Premium economy didn't exist before 1992. Every aircraft in the sky had two classes or three. Economy. Business. First. The space between economy and business — roughly $1,500 of fare gap on a long-haul sector — was empty.

EVA Air saw it first.

The Taiwanese carrier launched Evergreen Deluxe Class on its transpacific routes — wider seats, more legroom, better meals, and a dedicated cabin. Not business class. Not economy with a free drink. A structurally distinct product priced 60–70% above economy and 40% below business.

Airlines ignored it for a decade. Then the maths caught up.

Business class seats generate the highest per-passenger revenue, but they consume enormous floor space. A lie-flat business seat on a 777 occupies roughly 2.0 square metres. An economy seat occupies 0.5 square metres. The revenue-per-square-metre calculation favours business — but only when load factors stay above 75%.

When corporate travel budgets tightened after 2008, business class load factors dropped below that threshold on dozens of routes. Airlines were flying half-empty cabins in their most expensive real estate.

Premium economy changed the arithmetic.

A premium economy seat occupies roughly 0.8 square metres — 60% more than economy, but 60% less than business. At a fare premium of $800 to $1,200 over economy on long-haul, the revenue per square metre often exceeds business class at equivalent load factors.

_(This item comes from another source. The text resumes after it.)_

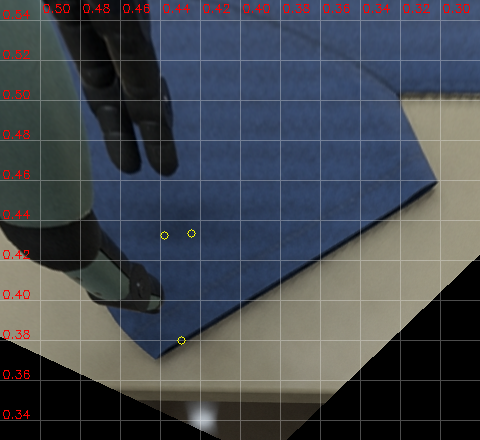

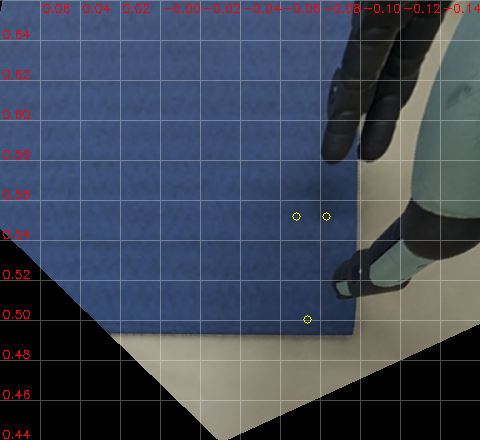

The seat pitch tells the story. Economy: 31 inches. Premium economy: 38 inches. Business: 78 inches. Seven extra inches of legroom generates nearly the same spatial yield as 47 extra inches of lie-flat luxury.

By 2024, every major long-haul carrier operates a premium economy cabin. Lufthansa, ANA, Singapore Airlines, Qantas, British Airways, Air France, Delta, United — all of them retrofitting existing widebodies to carve out 30 to 60 premium economy seats.

The cabin that didn't exist 30 years ago is now the most profitable square metre on long-haul aircraft.

Seven inches of legroom. A trillion-dollar insight.